Speaker: Dr. Vittorio Cristini, University of Minnesota
Location: 693 Kerr
Start time: Tue, Jan 22 2002, 4:10PM

Description

I will present and discuss the current status of a mathematical and computer model of cancer growth under development in my research group. The motivation of this work is to identify and analyze diagnostic and treatment strategies through direct in silico simulations. Once completed, this sophisticated computer model will provide a physician with a tool that simulates the development of a tumor corresponding to a specific patient's clinical history. In particular, the efficacy of different treatment strategies will be assessed by direct simulation.
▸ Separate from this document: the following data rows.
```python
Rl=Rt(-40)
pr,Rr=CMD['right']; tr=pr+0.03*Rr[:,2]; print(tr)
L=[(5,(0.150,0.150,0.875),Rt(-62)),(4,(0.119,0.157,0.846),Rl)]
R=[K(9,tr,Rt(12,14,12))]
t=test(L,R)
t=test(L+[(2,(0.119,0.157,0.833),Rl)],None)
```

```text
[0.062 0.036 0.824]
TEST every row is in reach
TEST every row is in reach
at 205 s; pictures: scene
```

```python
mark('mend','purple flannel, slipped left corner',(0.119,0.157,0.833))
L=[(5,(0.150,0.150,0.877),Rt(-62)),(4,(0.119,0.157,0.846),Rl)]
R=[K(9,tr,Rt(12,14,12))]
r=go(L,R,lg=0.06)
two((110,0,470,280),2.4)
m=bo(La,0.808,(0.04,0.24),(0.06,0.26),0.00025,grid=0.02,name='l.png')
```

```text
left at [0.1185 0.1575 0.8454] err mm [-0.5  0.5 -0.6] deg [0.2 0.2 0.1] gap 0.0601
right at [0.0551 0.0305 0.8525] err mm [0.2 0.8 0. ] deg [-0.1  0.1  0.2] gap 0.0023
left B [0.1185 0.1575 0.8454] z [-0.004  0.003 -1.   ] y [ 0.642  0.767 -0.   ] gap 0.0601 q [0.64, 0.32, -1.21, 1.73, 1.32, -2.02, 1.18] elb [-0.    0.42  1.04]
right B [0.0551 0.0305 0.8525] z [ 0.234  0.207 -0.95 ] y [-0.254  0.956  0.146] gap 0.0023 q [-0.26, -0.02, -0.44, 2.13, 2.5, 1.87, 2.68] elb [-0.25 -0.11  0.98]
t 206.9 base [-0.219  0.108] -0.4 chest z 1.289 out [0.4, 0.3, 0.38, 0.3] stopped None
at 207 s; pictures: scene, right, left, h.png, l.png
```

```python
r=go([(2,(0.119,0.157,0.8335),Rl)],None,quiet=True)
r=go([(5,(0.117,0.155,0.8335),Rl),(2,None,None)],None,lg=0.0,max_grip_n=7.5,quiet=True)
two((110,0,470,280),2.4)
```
The development of a realistic computer model is now possible due to the recent advances by our group in adaptive numerical modeling and simulation techniques for complex evolving microstructures. These new techniques are capable of describing, for example, the complex shape of a solid carcinoma characterized by invasive fingering and metastasization.

The model will include all phases of growth that have been identified in the biological and biomedical literature:

1. the initial, diffusion-driven growth to a dormant multicell spheroid state, regulated by the transport of nutrient chemical species;

2. necrosis, and the formation of a core of dead tumor cells, due to the transport of growth inhibitor factors;

3. angiogenesis, or blood vessel formation in the tumor, triggered by tumor angiogenetic factors, and endothelial cell migration and proliferation in response to the growth of the multicell spheroid;

4. vascular growth of malignant carcinoma with invasive fingering and metastasization.

I will present the current status of the model, capable of simulating phases 1, 2, and 4, but not the process of angiogenesis. I will then demonstrate how the assumptions and predictions of the model have been validated and refined, for the case of avascular growth (1 and 2), by direct comparison with experimental observations of in vitro and in vivo tumor growth. I will also discuss how angiogenesis will be included in our model.